Wednesday, February 27, 2008

Christians and Textual Deconstruction

A couple of posts ago, I demonstrated why textual deconstruction is a failed philosophy. And as Christians, we are told (through Paul, in Colossians 2:8),
Do not be taken captive by empty philosophy...
But despite the absurdity of textual deconstruction, this postmodern idea has infiltrated all aspects of our culture, including the church.

Up until 100 years ago, when we analyzed, say, a novel, what we were concerned with was determining what meaning the author intended to convey. It was his or her meaning that mattered. Gradually, literary critics began to move from this position and begin to see the novel itself as the meaning-maker. Thus, it no longer mattered, say, what Herman Melville meant in Moby Dick; instead, the story's meaning was somehow inherent to the text itself, completely apart from the author's intent. But now, the view has progressed even further. Today, the book itself isn't even the holder of meaning. Rather, each reader provides the meaning as he or she interacts with the text. This is the subjective view of postmodernism. And it is logically absurd.

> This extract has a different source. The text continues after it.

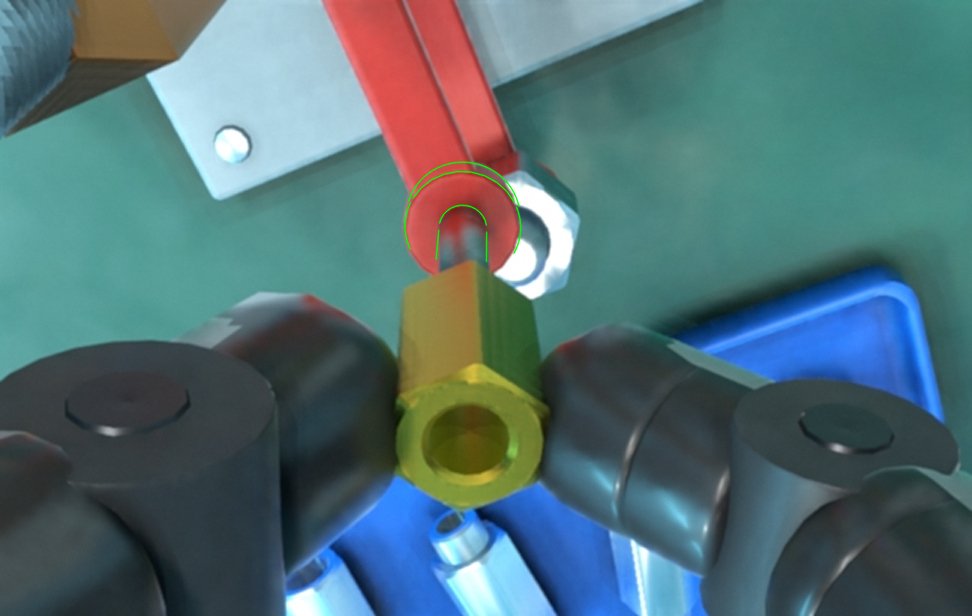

But don't we hear this same sort of thing in Bible study? Most of us have experienced it in a small group; the leader reads a Bible passage and then asks, "What does this mean to you?" We go around the circle, each one sharing his or her own idea of the passage's meaning. We all (especially those of us who are the products of the Protestant Reformation) acknowledge the importance of personal Bible study. But when we take a subjective approach to interpreting the Bible's meaning, we have abandoned proper interpretation for the sort dictated by our postmodern culture.

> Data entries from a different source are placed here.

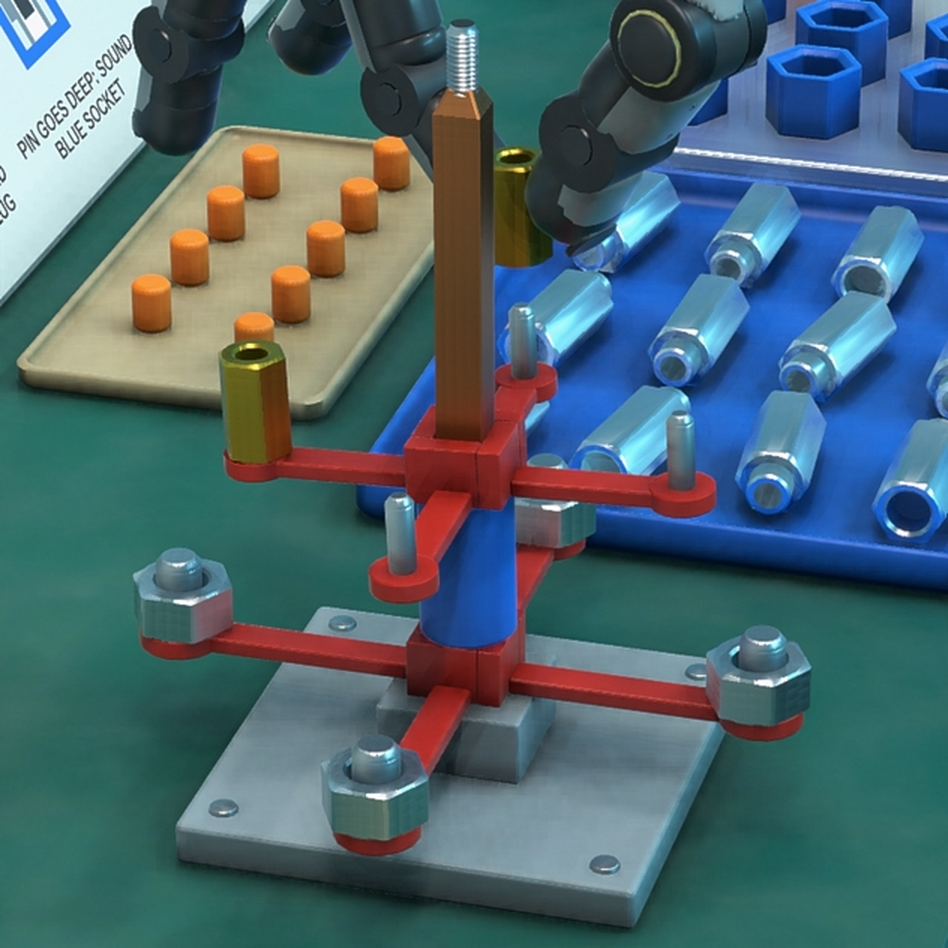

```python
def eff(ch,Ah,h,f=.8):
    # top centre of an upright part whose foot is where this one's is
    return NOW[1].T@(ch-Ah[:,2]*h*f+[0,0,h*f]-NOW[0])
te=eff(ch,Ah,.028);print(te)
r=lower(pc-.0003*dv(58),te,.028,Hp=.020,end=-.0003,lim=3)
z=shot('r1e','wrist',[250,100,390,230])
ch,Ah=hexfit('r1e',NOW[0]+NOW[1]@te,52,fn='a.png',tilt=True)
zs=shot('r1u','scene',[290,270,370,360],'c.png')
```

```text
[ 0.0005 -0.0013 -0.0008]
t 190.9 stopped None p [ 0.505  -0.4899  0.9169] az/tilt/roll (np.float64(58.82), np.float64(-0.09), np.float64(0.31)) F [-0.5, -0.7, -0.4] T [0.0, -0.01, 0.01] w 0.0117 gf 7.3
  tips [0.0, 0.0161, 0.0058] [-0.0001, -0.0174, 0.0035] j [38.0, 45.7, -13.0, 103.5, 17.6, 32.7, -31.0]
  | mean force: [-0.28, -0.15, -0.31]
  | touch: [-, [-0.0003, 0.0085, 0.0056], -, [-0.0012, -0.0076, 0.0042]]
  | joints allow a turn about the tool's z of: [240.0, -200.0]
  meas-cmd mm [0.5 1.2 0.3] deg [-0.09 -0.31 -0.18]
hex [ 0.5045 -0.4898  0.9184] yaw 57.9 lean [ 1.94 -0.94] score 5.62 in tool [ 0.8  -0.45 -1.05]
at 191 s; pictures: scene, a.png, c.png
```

A Bible passage means only one thing. And that is what the original author (and the Holy Spirit through him) intended to convey to the original audience. (There are, of course, prophecies--including those with multiple fulfillments--that complicate this issue. Nonetheless,) proper biblical interpretation has been held to involve (at least since the Reformation) use of the grammatico-historical method. This method is meant to focus our attention on the original meaning of the text, and by doing so we avoid "reading into Scripture" our own ideas of what it ought to say.

When we abandon this method, we have conformed to the empty philosophy of our present age and culture.